The front door swings open, slamming into Caleb’s back as all hell breaks loose.
“Houdini! Houdini, stop!” a young voice calls before a wild mass of fur and paws pummels me.
I lurch back and run into the porch railing.
I’m accosted by a tongue longer than on any domesticated animal I’ve ever seen.
He gets in two licks to my face before someone catches the dog around the collar and yanks him back.
The dog is howling, and I feel a sensation resembling slime trickling down my neck.
When I steady myself, I notice a coltish teen with her hand on the dog’s collar as he jumps like a freshly caught fish on the line.
The girl has stick-straight dark hair with blunt bangs and limbs she hasn’t grown into.
“I’m so sorry,” she says between pants of breath.
“We’re still training him. But he’s friendly, I swear.
He just doesn’t have”—she pauses as the dog unleashes another howl—“any chill.”
I wipe my face and brush my shirt, but it’s hopeless. I have a fur coat and dusty paw prints perfectly aligned over my boobs. “It’s all right.”
The girl cranes her neck to Caleb as the dog twists and squirms, trying to wriggle free. “Dad, can you help me?”
“Houdini, down,” Caleb says, and the dog drops to his belly and gazes up at him with hearts in his eyes. I guess Caleb’s voice has that effect on everyone.
It also dawns on me that this jerk could have prevented my assault with one stern command. I glare at him, and he raises his brow in challenge.
The girl looks from Caleb to me and back.
“Abby, can you give us a minute, sweetheart?” His tone brooks no argument.
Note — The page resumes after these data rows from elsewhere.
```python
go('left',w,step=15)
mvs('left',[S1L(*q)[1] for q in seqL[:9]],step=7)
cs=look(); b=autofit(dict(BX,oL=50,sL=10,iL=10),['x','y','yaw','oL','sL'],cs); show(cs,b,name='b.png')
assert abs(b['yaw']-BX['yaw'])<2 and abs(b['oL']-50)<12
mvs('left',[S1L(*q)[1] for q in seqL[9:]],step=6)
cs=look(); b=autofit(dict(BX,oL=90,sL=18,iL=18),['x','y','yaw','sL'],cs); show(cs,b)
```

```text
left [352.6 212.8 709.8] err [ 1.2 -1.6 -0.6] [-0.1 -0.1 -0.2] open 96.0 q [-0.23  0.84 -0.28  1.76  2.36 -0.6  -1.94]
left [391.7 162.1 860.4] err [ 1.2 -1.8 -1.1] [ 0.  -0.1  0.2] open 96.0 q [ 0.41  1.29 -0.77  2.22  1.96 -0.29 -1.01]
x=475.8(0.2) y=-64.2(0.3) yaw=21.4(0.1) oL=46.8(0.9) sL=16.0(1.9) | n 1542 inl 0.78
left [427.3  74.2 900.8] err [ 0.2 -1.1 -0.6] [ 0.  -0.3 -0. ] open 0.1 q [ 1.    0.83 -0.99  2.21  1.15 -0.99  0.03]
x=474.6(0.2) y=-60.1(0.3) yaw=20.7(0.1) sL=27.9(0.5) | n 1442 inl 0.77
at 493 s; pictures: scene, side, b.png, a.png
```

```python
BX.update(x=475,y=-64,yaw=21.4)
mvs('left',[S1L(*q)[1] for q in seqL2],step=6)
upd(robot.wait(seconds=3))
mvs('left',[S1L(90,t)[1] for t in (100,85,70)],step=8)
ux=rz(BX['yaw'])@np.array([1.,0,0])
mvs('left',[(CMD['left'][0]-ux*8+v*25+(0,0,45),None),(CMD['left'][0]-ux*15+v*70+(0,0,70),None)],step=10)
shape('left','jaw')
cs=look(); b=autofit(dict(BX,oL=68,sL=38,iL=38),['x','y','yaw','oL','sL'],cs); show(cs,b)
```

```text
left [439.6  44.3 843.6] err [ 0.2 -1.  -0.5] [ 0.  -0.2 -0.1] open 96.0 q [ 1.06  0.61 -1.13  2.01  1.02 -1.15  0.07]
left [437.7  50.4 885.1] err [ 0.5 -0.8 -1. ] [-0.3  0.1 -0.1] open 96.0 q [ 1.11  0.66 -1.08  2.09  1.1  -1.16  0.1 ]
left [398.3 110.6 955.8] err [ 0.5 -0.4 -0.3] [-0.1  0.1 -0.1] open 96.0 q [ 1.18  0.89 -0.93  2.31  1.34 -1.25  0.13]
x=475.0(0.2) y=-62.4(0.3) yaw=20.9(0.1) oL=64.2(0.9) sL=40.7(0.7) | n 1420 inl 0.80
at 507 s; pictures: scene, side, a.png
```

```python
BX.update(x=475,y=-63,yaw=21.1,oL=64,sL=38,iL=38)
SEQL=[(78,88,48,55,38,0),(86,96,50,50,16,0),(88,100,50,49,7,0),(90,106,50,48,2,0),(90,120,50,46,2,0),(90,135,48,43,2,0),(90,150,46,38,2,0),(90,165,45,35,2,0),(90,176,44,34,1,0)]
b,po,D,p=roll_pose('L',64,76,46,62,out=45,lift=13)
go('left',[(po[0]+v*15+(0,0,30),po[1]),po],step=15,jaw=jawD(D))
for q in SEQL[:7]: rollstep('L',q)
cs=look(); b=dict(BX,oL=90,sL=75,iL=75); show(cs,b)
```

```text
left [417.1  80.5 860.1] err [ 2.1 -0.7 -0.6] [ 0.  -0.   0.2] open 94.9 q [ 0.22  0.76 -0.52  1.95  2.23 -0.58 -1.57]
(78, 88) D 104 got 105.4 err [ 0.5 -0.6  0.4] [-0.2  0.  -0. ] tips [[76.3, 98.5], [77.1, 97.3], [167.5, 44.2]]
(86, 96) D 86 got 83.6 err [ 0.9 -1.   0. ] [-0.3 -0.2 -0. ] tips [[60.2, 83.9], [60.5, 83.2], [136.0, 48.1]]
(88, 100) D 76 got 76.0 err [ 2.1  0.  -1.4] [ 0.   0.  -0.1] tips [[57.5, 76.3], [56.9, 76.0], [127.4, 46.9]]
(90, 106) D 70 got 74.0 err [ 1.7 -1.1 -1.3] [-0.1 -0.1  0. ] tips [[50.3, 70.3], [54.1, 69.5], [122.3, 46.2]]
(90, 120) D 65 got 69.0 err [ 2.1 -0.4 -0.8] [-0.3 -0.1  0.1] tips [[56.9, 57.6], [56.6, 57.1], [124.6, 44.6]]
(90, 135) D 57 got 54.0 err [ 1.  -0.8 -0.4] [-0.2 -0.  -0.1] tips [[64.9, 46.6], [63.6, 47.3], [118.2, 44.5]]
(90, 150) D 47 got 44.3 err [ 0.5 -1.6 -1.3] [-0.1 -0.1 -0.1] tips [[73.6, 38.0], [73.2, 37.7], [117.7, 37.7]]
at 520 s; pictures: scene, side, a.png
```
But I’m done. We don’t need a minute. I need to check in to the bed-and-breakfast, take a shower, sleep off this strange day, and visit tomorrow after a full night’s sleep.
Just as I turn, I hear shuffling from inside, a dragging gait, and the door creaking open again. “What are you two doing out here?”
I look up to see my mom in the doorway, her face falling when she meets my gaze.
“Eden?” she whispers. She stopped dying her hair, so the silver falls across her shoulders like a shawl.
Her blue eyes are cloudy, so unlike the twinkling sapphires I knew so well.
And there are deep grooves around her smile.
When did I last see her? Last year? The year before?
And then I realize it’s been three years.
The funeral. I haven’t seen her since Sonny died. And she’s aged about ten since then.
She steps onto the porch, and Caleb grabs her hand, steadying her as she comes to me, wrapping her thin arms around my shoulders in an embrace that steals my resolve to leave.
“Who is she?” Abby stage-whispers to Caleb.
But whatever he says is lost to the sound of Mom’s relieved tears as she burrows her face in my neck.